Article écrit en collaboration avec Pierre Coindreau*, de l'Institut Sapiens

Ce 14 avril 1912 à 23h40, l'officier de quart n’aperçoit l’iceberg que trop tard : le calme plat régnant cette nuit-là sur l'Atlantique Nord l'a privé de la frange blanche des vagues qui se brisent usuellement sur ses flancs et, pour des raisons inexplicables, les veilleurs ne disposent pas de jumelles ! De surcroît, il s’agit d’un « iceberg bleu », un bloc de glace qui, en se détachant de la banquise, s'est retourné et présente à l'air libre son fond bleuâtre, peu visible. Il est à moins de 500 mètres sur la route directe du navire de 46.000 tonnes lancé à plus de 22 nœuds. Pour prendre une décision rationnelle, il manque à l'officier deux informations essentielles : la distance précise le séparant encore de l’iceberg ainsi que la distance nécessaire pour stopper le géant des mers.

Pour éviter l'obstacle, son instinct lui commande dans l’urgence de battre en arrière tout en mettant la barre à gauche. Une décision catastrophique : ignore-t-il qu’en battant en arrière, il va rendre ses gouvernails totalement inopérants, le flux d'eau projeté par les hélices étant dirigé vers l'avant et non plus sur les safrans. Insuffisamment dérouté vers la gauche, le paquebot ne peut éviter la masse de glace dont les débords sous-marins vont découper la coque sur une grande longueur.
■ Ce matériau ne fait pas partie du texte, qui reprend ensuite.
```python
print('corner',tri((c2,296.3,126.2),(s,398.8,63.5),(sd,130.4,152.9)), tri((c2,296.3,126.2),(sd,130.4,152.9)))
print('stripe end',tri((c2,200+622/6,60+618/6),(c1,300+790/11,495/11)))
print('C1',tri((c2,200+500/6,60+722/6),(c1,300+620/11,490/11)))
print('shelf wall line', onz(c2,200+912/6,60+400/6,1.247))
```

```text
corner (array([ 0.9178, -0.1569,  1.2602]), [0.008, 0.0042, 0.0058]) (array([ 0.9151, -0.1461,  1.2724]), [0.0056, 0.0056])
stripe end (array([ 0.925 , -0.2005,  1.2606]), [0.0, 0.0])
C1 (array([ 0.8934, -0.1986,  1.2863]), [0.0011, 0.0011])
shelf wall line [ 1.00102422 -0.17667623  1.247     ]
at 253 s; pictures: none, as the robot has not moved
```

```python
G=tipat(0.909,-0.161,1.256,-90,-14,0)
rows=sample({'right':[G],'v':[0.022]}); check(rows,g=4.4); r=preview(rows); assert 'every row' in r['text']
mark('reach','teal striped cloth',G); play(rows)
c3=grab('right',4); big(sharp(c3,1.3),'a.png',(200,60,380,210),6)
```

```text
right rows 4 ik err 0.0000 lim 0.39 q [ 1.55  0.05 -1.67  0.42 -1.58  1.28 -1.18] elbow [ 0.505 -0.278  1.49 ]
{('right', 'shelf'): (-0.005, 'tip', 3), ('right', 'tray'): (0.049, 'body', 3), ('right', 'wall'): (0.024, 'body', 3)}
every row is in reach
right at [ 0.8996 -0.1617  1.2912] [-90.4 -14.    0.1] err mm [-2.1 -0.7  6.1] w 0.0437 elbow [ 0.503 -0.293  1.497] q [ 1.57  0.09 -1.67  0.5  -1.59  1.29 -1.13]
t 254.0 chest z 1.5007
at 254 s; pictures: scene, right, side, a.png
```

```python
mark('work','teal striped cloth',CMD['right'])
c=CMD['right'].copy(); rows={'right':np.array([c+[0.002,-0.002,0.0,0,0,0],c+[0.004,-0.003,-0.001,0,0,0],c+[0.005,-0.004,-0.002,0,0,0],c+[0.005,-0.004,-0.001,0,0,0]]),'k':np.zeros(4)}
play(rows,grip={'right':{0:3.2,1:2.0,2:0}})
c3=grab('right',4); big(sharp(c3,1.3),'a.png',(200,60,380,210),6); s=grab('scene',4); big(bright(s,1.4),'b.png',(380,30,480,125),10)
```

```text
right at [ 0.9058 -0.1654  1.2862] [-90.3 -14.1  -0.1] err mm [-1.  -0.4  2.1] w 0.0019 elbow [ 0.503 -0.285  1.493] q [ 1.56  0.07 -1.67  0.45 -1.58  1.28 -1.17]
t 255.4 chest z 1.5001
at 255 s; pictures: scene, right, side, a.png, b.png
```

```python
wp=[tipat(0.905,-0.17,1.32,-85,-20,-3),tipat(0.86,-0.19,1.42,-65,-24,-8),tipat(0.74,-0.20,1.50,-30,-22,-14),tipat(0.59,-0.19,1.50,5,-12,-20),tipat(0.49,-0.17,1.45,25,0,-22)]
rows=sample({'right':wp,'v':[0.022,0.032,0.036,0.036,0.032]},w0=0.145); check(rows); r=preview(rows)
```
Excédant six compartiments étanches, l’entaille dépasse la limite de l'insubmersibilité calculée par ses concepteurs. La catastrophe est consommée : plus de 1.300 personnes périront dans les eaux glaciales de l'Atlantique Nord.

Le Titanic est souvent associé à la compétition inéquitable opposant l’homme à la nature : cette dernière a eu raison de l'arrogance des ingénieurs sous-estimant la force d’Archimède et de l'inconscience des armateurs imposant au navire une vitesse déraisonnable sur une route dangereuse pour établir un nouveau record. La métaphore climatique est évidente : dans sa course effrénée au progrès, à travers sa consommation excessive et son action irresponsable vis-à-vis de la nature, notre société de croissance émettrice de gaz à effet de serre (GES) va précipitamment heurter « l'iceberg » du dérèglement climatique pour finalement sombrer en provoquant des dizaines de millions de victimes.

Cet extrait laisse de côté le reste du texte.